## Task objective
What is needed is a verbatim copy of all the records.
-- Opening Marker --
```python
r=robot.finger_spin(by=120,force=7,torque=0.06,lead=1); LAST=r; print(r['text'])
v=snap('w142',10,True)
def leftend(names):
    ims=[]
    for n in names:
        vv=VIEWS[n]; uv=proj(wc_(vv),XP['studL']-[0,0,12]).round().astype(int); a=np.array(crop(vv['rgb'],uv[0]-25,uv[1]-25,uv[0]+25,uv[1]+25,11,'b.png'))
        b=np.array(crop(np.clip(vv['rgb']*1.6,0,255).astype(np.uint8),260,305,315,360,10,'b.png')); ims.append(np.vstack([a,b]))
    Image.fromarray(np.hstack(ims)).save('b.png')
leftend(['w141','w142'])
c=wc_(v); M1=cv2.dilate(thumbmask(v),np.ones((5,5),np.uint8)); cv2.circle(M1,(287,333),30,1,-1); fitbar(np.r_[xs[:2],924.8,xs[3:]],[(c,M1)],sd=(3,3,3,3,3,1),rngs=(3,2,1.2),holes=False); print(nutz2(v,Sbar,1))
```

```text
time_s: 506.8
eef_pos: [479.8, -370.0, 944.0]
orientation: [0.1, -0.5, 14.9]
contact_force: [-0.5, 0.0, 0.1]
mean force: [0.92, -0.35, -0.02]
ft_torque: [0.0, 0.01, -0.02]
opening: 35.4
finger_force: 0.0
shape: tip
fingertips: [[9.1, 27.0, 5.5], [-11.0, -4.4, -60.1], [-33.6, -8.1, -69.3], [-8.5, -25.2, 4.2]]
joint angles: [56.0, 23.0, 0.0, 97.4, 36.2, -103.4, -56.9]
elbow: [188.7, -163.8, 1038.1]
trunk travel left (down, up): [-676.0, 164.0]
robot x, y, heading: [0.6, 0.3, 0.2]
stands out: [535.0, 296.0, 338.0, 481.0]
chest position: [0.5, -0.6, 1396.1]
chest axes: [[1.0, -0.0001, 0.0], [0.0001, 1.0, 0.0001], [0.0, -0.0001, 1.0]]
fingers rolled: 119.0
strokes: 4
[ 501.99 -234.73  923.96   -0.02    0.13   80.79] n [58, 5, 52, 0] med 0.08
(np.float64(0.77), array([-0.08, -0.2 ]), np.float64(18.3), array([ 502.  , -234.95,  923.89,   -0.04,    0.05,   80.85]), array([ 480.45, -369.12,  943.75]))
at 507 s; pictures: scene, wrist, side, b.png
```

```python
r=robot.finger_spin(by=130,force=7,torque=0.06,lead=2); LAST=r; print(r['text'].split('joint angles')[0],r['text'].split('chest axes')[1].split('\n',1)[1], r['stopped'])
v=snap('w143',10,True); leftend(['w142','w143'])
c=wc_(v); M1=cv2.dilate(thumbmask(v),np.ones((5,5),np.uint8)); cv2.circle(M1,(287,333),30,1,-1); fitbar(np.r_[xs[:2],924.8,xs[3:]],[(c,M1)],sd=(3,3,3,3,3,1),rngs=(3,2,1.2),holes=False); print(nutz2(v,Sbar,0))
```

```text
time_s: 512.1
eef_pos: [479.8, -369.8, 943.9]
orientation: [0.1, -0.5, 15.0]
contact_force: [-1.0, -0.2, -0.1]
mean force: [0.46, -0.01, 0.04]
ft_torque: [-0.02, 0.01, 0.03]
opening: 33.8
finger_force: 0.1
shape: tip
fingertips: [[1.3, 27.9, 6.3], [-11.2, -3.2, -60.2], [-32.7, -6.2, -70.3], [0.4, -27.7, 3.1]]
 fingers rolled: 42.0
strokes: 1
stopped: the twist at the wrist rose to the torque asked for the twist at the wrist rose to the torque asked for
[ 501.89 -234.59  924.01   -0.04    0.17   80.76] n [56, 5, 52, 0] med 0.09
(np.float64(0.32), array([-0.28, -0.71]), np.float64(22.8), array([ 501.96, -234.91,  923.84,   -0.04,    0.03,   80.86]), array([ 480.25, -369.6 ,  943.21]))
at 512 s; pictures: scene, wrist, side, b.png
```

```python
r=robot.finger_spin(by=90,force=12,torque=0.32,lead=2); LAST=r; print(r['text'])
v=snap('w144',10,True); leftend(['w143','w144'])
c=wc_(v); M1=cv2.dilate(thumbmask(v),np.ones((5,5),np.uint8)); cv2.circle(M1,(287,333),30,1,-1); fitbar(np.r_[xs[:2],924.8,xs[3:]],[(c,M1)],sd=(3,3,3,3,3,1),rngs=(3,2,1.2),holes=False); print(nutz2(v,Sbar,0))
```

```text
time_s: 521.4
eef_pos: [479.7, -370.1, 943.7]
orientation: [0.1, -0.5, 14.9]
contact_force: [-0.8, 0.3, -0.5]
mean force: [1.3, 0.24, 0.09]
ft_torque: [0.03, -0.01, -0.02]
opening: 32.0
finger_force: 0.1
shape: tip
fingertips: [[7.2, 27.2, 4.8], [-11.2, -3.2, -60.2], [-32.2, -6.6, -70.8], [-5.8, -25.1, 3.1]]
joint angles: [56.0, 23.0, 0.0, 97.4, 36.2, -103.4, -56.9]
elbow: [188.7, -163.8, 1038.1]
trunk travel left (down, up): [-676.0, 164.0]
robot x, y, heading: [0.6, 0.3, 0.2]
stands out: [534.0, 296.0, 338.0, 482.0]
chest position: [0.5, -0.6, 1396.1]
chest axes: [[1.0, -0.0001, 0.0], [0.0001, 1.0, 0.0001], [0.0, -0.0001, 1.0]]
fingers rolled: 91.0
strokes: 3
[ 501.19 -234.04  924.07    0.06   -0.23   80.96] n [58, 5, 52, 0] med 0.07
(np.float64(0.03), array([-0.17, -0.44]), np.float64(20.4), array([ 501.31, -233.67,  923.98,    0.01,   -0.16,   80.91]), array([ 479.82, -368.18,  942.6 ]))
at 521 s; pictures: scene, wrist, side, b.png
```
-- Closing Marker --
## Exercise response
```python
r=robot.finger_spin(by=120,force=7,torque=0.06,lead=1); LAST=r; print(r['text'])
v=snap('w142',10,True)
def leftend(names):
    ims=[]
    for n in names:
        vv=VIEWS[n]; uv=proj(wc_(vv),XP['studL']-[0,0,12]).round().astype(int); a=np.array(crop(vv['rgb'],uv[0]-25,uv[1]-25,uv[0]+25,uv[1]+25,11,'b.png'))
        b=np.array(crop(np.clip(vv['rgb']*1.6,0,255).astype(np.uint8),260,305,315,360,10,'b.png')); ims.append(np.vstack([a,b]))
    Image.fromarray(np.hstack(ims)).save('b.png')
leftend(['w141','w142'])
c=wc_(v); M1=cv2.dilate(thumbmask(v),np.ones((5,5),np.uint8)); cv2.circle(M1,(287,333),30,1,-1); fitbar(np.r_[xs[:2],924.8,xs[3:]],[(c,M1)],sd=(3,3,3,3,3,1),rngs=(3,2,1.2),holes=False); print(nutz2(v,Sbar,1))
```

```text
time_s: 506.8
eef_pos: [479.8, -370.0, 944.0]
orientation: [0.1, -0.5, 14.9]
contact_force: [-0.5, 0.0, 0.1]
mean force: [0.92, -0.35, -0.02]
ft_torque: [0.0, 0.01, -0.02]
opening: 35.4
finger_force: 0.0
shape: tip
fingertips: [[9.1, 27.0, 5.5], [-11.0, -4.4, -60.1], [-33.6, -8.1, -69.3], [-8.5, -25.2, 4.2]]
joint angles: [56.0, 23.0, 0.0, 97.4, 36.2, -103.4, -56.9]
elbow: [188.7, -163.8, 1038.1]
trunk travel left (down, up): [-676.0, 164.0]
robot x, y, heading: [0.6, 0.3, 0.2]
stands out: [535.0, 296.0, 338.0, 481.0]
chest position: [0.5, -0.6, 1396.1]
chest axes: [[1.0, -0.0001, 0.0], [0.0001, 1.0, 0.0001], [0.0, -0.0001, 1.0]]
fingers rolled: 119.0
strokes: 4
[ 501.99 -234.73  923.96   -0.02    0.13   80.79] n [58, 5, 52, 0] med 0.08
(np.float64(0.77), array([-0.08, -0.2 ]), np.float64(18.3), array([ 502.  , -234.95,  923.89,   -0.04,    0.05,   80.85]), array([ 480.45, -369.12,  943.75]))
at 507 s; pictures: scene, wrist, side, b.png
```

```python
r=robot.finger_spin(by=130,force=7,torque=0.06,lead=2); LAST=r; print(r['text'].split('joint angles')[0],r['text'].split('chest axes')[1].split('\n',1)[1], r['stopped'])
v=snap('w143',10,True); leftend(['w142','w143'])
c=wc_(v); M1=cv2.dilate(thumbmask(v),np.ones((5,5),np.uint8)); cv2.circle(M1,(287,333),30,1,-1); fitbar(np.r_[xs[:2],924.8,xs[3:]],[(c,M1)],sd=(3,3,3,3,3,1),rngs=(3,2,1.2),holes=False); print(nutz2(v,Sbar,0))
```

```text
time_s: 512.1
eef_pos: [479.8, -369.8, 943.9]
orientation: [0.1, -0.5, 15.0]
contact_force: [-1.0, -0.2, -0.1]
mean force: [0.46, -0.01, 0.04]
ft_torque: [-0.02, 0.01, 0.03]
opening: 33.8
finger_force: 0.1
shape: tip
fingertips: [[1.3, 27.9, 6.3], [-11.2, -3.2, -60.2], [-32.7, -6.2, -70.3], [0.4, -27.7, 3.1]]
 fingers rolled: 42.0
strokes: 1
stopped: the twist at the wrist rose to the torque asked for the twist at the wrist rose to the torque asked for
[ 501.89 -234.59  924.01   -0.04    0.17   80.76] n [56, 5, 52, 0] med 0.09
(np.float64(0.32), array([-0.28, -0.71]), np.float64(22.8), array([ 501.96, -234.91,  923.84,   -0.04,    0.03,   80.86]), array([ 480.25, -369.6 ,  943.21]))
at 512 s; pictures: scene, wrist, side, b.png
```

```python
r=robot.finger_spin(by=90,force=12,torque=0.32,lead=2); LAST=r; print(r['text'])
v=snap('w144',10,True); leftend(['w143','w144'])
c=wc_(v); M1=cv2.dilate(thumbmask(v),np.ones((5,5),np.uint8)); cv2.circle(M1,(287,333),30,1,-1); fitbar(np.r_[xs[:2],924.8,xs[3:]],[(c,M1)],sd=(3,3,3,3,3,1),rngs=(3,2,1.2),holes=False); print(nutz2(v,Sbar,0))
```

```text
time_s: 521.4
eef_pos: [479.7, -370.1, 943.7]
orientation: [0.1, -0.5, 14.9]
contact_force: [-0.8, 0.3, -0.5]
mean force: [1.3, 0.24, 0.09]
ft_torque: [0.03, -0.01, -0.02]
opening: 32.0
finger_force: 0.1
shape: tip
fingertips: [[7.2, 27.2, 4.8], [-11.2, -3.2, -60.2], [-32.2, -6.6, -70.8], [-5.8, -25.1, 3.1]]
joint angles: [56.0, 23.0, 0.0, 97.4, 36.2, -103.4, -56.9]
elbow: [188.7, -163.8, 1038.1]
trunk travel left (down, up): [-676.0, 164.0]
robot x, y, heading: [0.6, 0.3, 0.2]
stands out: [534.0, 296.0, 338.0, 482.0]
chest position: [0.5, -0.6, 1396.1]
chest axes: [[1.0, -0.0001, 0.0], [0.0001, 1.0, 0.0001], [0.0, -0.0001, 1.0]]
fingers rolled: 91.0
strokes: 3
[ 501.19 -234.04  924.07    0.06   -0.23   80.96] n [58, 5, 52, 0] med 0.07
(np.float64(0.03), array([-0.17, -0.44]), np.float64(20.4), array([ 501.31, -233.67,  923.98,    0.01,   -0.16,   80.91]), array([ 479.82, -368.18,  942.6 ]))
at 521 s; pictures: scene, wrist, side, b.png
```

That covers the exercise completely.